Yesterday, the early intervention therapist started the conversation about Ankle-Foot Orthotics (AFO) for Charlie. While I was hoping it was something that could be avoided, I knew it was a possibility. Her developmental pediatrician mentioned that Charlie may need orthotics when he first assessed Charlie.
A couple months after Charlie was discharged from the NICU, something was awry with her motor development. The first indication was torticolis that was discovered while she was hospitalized for a feeding issue. Consequently, she was enrolled in PT through early intervention. Shortly there after, her arms and hands were rigid while there was something unusual with the muscle tone in her legs. Furthermore, she had missed her expected milestones. After discussing my concerns with her regular pediatrician, we agreed a developmental pediatrician’s opinion was needed.

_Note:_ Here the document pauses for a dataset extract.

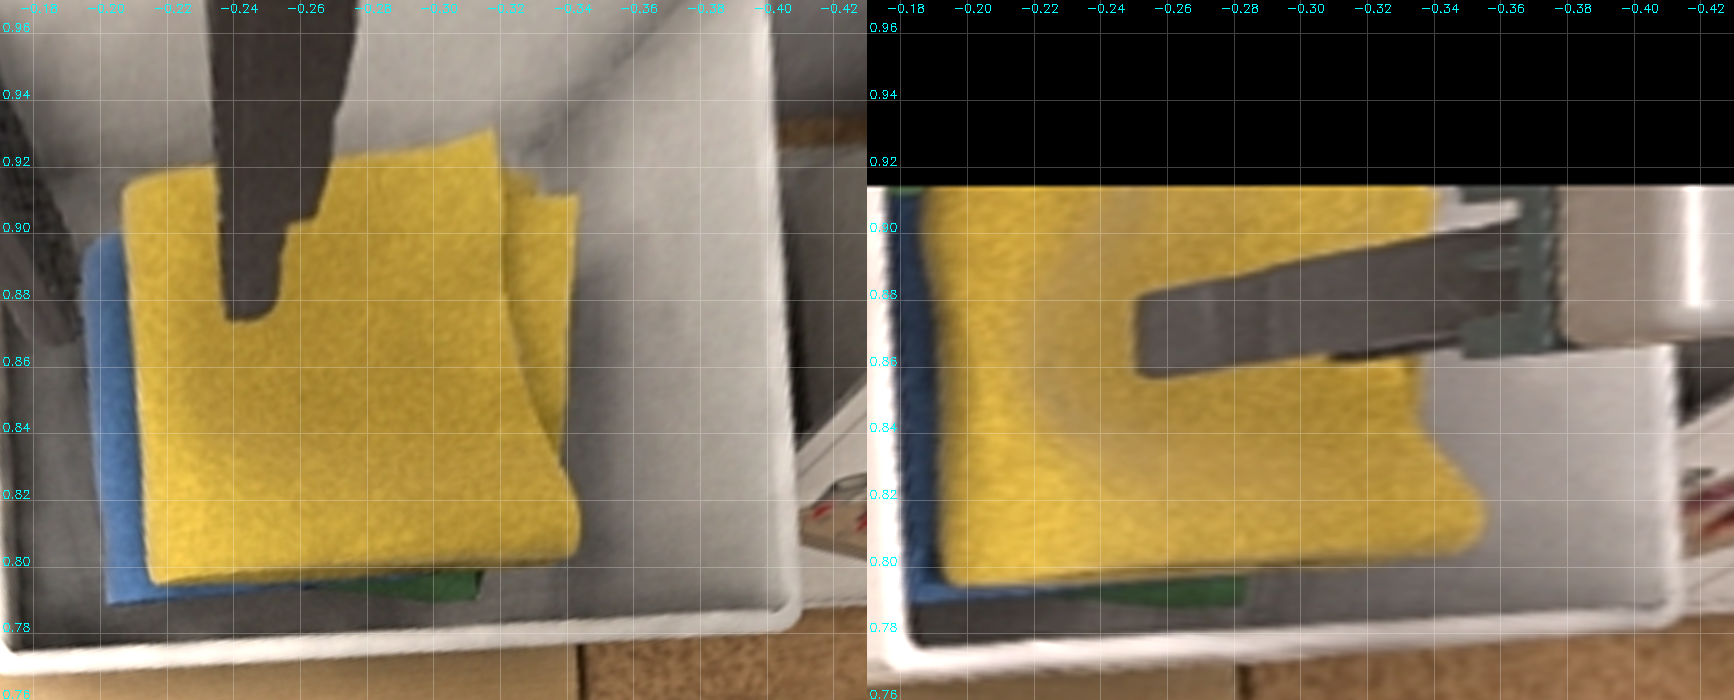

After a thorough evaluation by the developmental clinic, it was noted that Charlie was delayed in gross motor, fine motor, speech, and feeding. Additionally, it was documented that she had sensory issues. She has made amazing progress since the initial evaluation through PT, OT, and speech therapy. The improvement was so great that I hoped orthotics were no longer in the picture.
Unfortunately, it seems that Charlie is stuck once again. She has learned to pull to a stand. However, for some reason she is limited to only standing for a few seconds on her toes. She will “walk” on her knees. Since she has vision problems affecting her depth perception, there was the possibility her new glasses would help. But, there has been no improvement in her ability to stand or creep.
Her therapist has recommended that we look into the possibility of AFOs to aid Charlie. I am not sure how I feel about it. Part of me is worn by the thought of additional appointments, I feel sad for her that she has to learn to tolerate another device, another part is frustrated that I can’t find the solution as to why progress halted, and the last part is hopeful that this will be what she needs to move forward.
With that hope, I made an appointment with Charlie’s developmental pediatrician to discuss AFOs and this recent development. This may be how she learns to walk. At the beginning of her therapy, I wondered if she would even be able to do that.
Charlie’s dad dries her off after a bath.